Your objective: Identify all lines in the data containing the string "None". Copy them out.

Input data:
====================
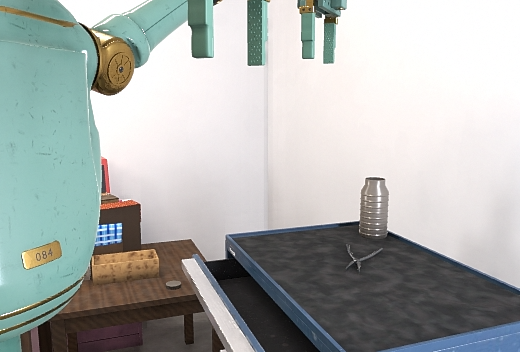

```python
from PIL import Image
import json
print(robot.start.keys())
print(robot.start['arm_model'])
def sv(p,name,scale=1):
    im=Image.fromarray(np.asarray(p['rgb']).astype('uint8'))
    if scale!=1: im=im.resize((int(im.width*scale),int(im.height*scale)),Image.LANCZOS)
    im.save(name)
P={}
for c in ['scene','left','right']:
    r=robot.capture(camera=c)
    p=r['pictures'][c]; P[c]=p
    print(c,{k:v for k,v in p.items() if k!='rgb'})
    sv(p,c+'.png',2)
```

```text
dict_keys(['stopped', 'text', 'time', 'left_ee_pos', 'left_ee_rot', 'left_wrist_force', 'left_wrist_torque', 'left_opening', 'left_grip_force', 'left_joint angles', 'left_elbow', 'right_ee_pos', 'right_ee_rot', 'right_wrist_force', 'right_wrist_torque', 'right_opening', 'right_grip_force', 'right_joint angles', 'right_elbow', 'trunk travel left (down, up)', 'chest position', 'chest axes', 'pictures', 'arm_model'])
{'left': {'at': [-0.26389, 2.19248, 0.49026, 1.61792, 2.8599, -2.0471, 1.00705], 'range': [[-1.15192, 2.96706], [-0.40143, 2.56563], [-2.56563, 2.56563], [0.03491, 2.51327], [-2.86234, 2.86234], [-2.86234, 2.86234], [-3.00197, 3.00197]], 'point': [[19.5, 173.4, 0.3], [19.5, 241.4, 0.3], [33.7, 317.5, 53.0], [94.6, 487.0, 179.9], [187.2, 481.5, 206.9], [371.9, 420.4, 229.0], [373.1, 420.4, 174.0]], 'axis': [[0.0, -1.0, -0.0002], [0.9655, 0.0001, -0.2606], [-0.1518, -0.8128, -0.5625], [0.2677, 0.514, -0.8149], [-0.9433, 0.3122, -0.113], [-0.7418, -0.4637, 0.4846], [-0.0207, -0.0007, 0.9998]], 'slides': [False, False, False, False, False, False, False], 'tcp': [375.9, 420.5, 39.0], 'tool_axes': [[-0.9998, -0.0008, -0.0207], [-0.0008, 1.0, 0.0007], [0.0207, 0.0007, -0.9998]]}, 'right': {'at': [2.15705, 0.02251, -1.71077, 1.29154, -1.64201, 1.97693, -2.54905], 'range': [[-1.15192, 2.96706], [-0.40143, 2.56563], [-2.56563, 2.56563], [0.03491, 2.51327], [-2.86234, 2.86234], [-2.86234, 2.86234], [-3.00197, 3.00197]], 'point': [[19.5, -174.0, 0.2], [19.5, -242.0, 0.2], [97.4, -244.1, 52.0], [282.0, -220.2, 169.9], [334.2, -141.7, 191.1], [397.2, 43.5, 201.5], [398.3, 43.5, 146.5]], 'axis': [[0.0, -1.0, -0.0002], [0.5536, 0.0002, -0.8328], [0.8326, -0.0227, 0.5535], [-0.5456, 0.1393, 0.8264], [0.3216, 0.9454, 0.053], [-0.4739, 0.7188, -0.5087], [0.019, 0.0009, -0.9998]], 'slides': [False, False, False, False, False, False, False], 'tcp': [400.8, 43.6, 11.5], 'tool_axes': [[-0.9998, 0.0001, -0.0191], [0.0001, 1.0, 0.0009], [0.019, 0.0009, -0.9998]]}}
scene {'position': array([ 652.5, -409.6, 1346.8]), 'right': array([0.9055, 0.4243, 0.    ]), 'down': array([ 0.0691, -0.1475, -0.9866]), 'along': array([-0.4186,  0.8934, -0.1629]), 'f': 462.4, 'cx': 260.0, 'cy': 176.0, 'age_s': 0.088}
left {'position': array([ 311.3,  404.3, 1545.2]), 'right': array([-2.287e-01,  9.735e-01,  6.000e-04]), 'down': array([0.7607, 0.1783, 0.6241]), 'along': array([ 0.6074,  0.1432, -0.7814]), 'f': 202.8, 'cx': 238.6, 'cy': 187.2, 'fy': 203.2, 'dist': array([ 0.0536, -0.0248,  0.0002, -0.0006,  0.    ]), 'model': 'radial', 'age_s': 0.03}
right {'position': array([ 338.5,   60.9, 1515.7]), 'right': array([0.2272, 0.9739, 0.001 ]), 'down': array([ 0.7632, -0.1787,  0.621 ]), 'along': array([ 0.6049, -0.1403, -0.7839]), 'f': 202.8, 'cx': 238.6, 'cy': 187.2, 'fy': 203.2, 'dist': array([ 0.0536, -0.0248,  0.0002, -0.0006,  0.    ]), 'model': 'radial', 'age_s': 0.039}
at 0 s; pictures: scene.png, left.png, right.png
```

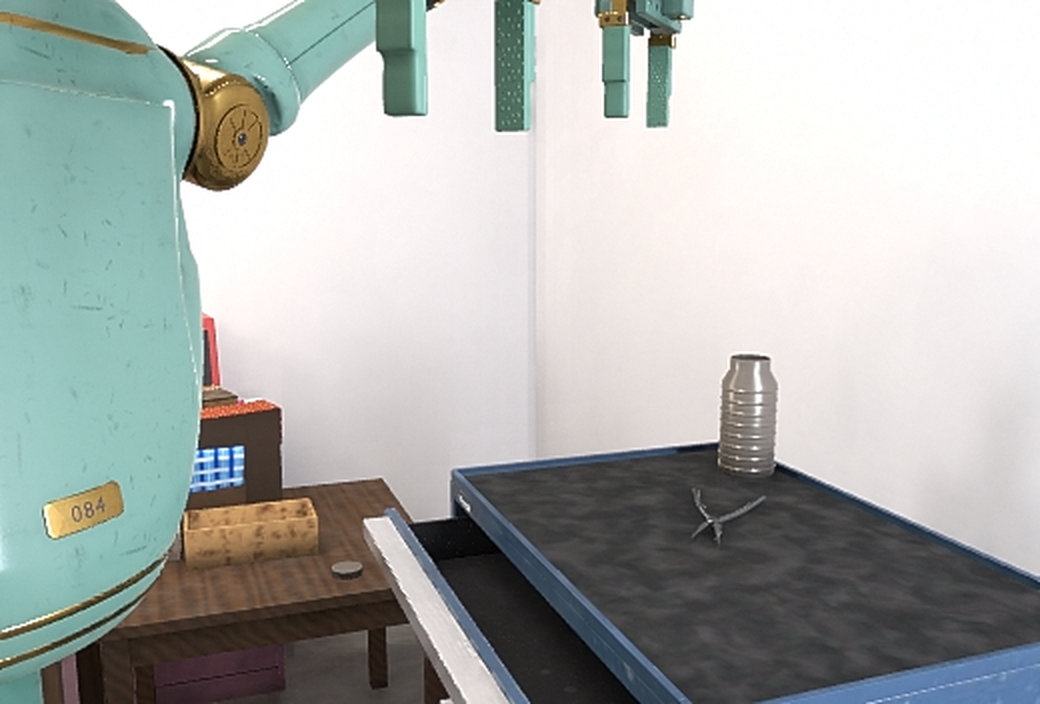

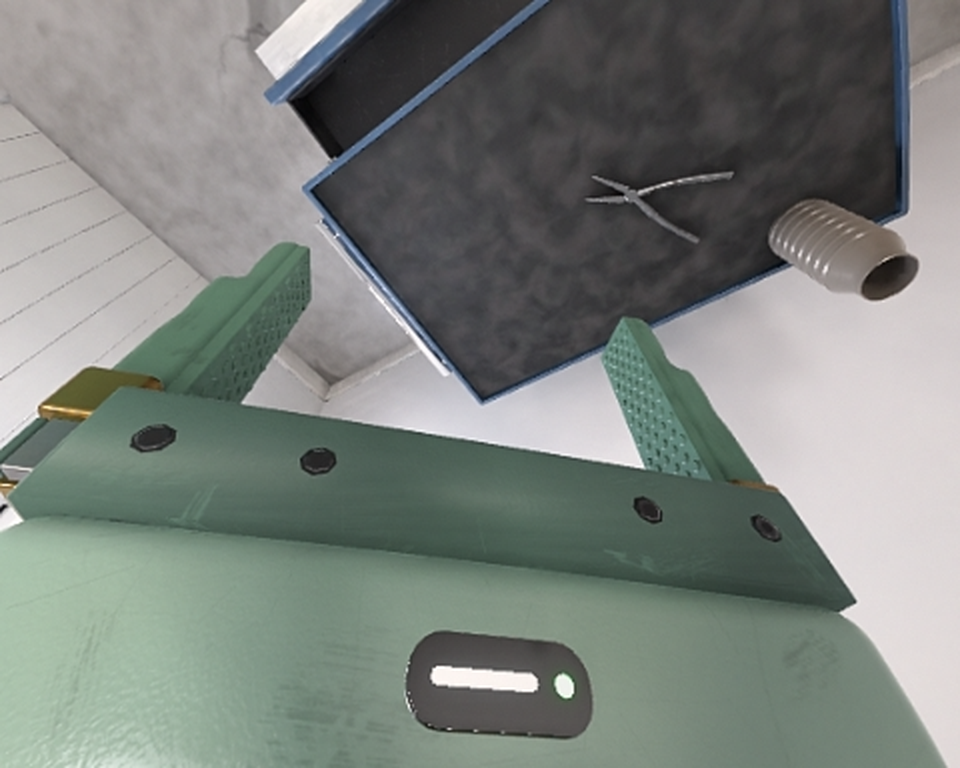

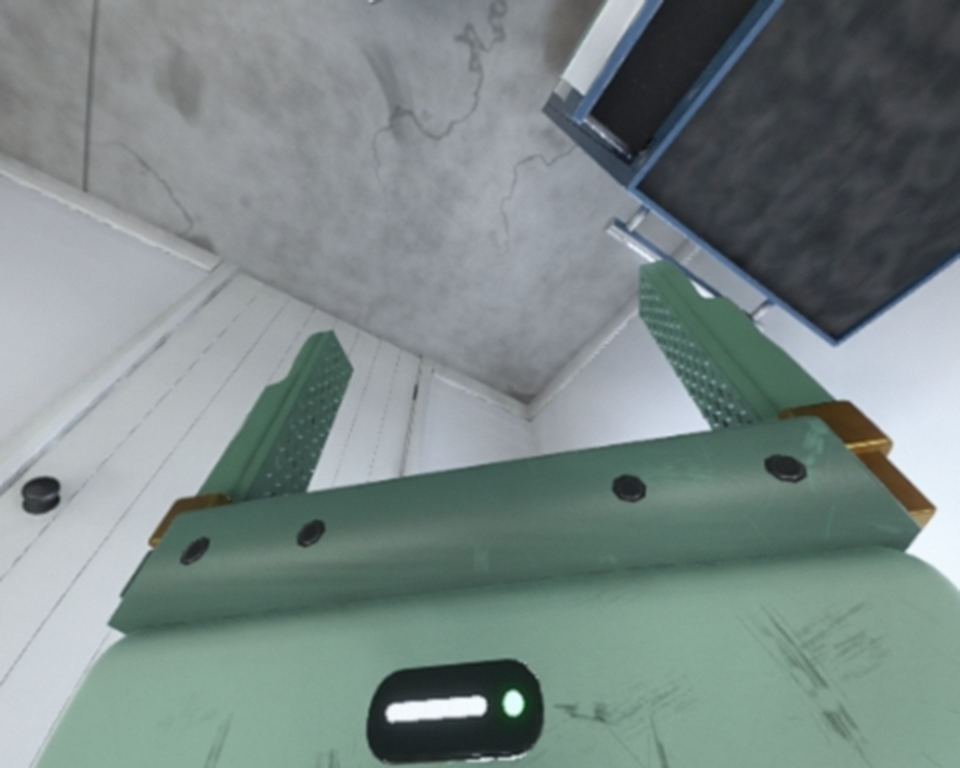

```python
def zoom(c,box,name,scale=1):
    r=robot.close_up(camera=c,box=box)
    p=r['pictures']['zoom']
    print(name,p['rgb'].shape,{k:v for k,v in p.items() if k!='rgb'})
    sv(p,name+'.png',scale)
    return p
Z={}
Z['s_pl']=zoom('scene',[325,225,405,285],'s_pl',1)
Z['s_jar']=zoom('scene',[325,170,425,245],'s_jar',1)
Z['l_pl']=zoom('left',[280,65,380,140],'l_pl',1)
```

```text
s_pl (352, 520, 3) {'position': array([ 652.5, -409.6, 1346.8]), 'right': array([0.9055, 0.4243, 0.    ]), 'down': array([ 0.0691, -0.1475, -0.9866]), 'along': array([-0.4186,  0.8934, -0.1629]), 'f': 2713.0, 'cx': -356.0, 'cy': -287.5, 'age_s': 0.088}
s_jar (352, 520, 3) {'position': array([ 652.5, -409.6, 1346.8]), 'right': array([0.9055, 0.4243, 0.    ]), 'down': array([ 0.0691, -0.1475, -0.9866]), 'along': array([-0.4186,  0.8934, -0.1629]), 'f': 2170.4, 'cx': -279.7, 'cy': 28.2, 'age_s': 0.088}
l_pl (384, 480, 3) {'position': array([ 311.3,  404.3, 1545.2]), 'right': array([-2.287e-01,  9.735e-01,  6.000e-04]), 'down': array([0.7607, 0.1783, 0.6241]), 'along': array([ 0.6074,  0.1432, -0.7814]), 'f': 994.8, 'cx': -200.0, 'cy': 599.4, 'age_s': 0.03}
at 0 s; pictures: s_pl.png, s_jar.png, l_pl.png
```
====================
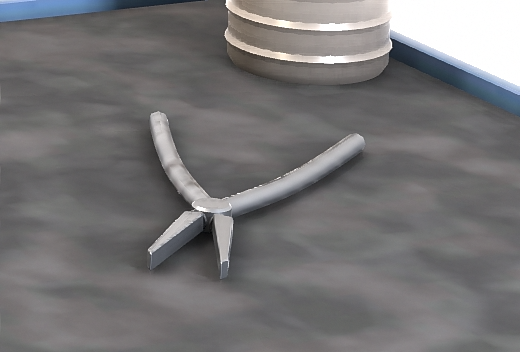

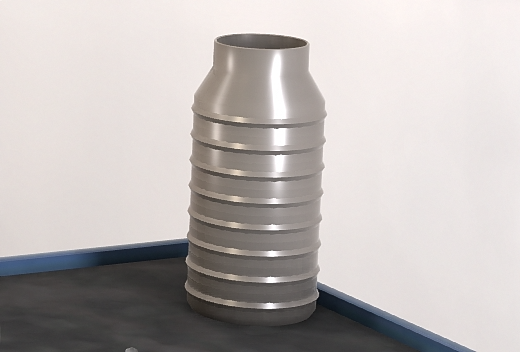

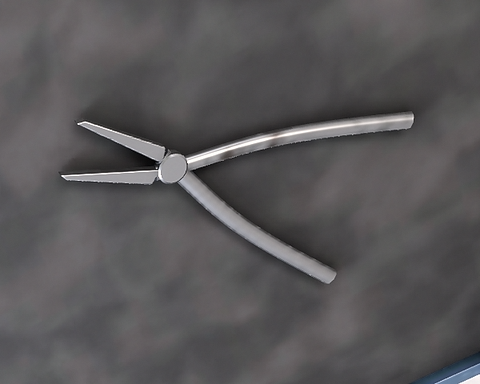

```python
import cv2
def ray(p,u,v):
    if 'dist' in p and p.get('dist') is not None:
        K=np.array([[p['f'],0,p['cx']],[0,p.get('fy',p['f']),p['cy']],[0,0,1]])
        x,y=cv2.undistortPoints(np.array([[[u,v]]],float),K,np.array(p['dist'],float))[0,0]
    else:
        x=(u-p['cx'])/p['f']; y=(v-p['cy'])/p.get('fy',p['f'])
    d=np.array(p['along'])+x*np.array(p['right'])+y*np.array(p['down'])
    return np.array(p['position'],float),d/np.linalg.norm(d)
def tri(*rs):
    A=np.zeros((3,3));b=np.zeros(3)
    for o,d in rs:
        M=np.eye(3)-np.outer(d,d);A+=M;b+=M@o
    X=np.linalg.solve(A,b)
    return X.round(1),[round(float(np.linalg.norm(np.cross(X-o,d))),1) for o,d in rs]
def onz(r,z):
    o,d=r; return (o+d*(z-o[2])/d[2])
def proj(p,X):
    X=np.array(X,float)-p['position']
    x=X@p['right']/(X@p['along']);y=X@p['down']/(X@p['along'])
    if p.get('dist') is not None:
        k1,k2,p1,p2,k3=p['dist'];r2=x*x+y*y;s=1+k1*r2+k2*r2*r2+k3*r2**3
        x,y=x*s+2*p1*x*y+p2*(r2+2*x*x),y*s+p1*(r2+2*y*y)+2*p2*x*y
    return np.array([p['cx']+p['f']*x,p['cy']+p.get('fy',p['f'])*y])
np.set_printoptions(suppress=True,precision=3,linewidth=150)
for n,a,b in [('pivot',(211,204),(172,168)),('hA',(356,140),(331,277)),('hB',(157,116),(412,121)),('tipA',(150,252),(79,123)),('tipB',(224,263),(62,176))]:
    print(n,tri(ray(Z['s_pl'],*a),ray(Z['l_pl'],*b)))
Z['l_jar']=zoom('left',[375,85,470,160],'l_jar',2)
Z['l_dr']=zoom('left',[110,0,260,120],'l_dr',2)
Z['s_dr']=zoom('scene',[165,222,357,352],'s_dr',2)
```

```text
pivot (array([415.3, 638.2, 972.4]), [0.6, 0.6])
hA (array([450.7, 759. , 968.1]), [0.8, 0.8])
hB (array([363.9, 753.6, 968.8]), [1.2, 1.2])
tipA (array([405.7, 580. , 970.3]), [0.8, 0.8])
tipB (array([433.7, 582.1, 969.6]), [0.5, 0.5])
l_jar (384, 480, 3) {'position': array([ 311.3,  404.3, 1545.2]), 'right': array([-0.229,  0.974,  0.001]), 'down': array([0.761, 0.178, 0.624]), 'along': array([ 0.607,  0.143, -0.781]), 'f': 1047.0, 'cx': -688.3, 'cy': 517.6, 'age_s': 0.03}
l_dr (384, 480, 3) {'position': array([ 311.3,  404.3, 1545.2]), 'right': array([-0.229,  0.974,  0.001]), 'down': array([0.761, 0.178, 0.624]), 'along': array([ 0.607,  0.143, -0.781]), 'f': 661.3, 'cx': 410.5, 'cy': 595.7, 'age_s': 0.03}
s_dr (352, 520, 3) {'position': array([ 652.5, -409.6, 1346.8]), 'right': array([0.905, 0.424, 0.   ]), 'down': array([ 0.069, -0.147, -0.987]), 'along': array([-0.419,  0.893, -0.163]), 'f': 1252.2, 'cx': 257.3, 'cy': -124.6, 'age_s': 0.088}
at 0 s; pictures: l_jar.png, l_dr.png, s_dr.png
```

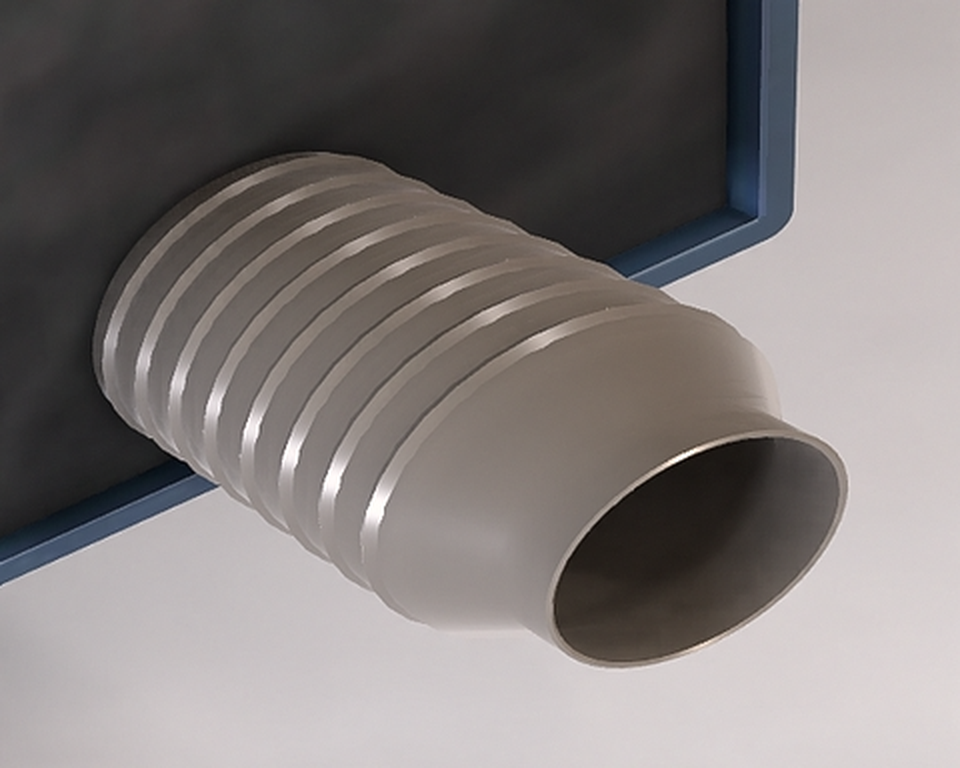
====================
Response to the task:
    if 'dist' in p and p.get('dist') is not None:
    if p.get('dist') is not None:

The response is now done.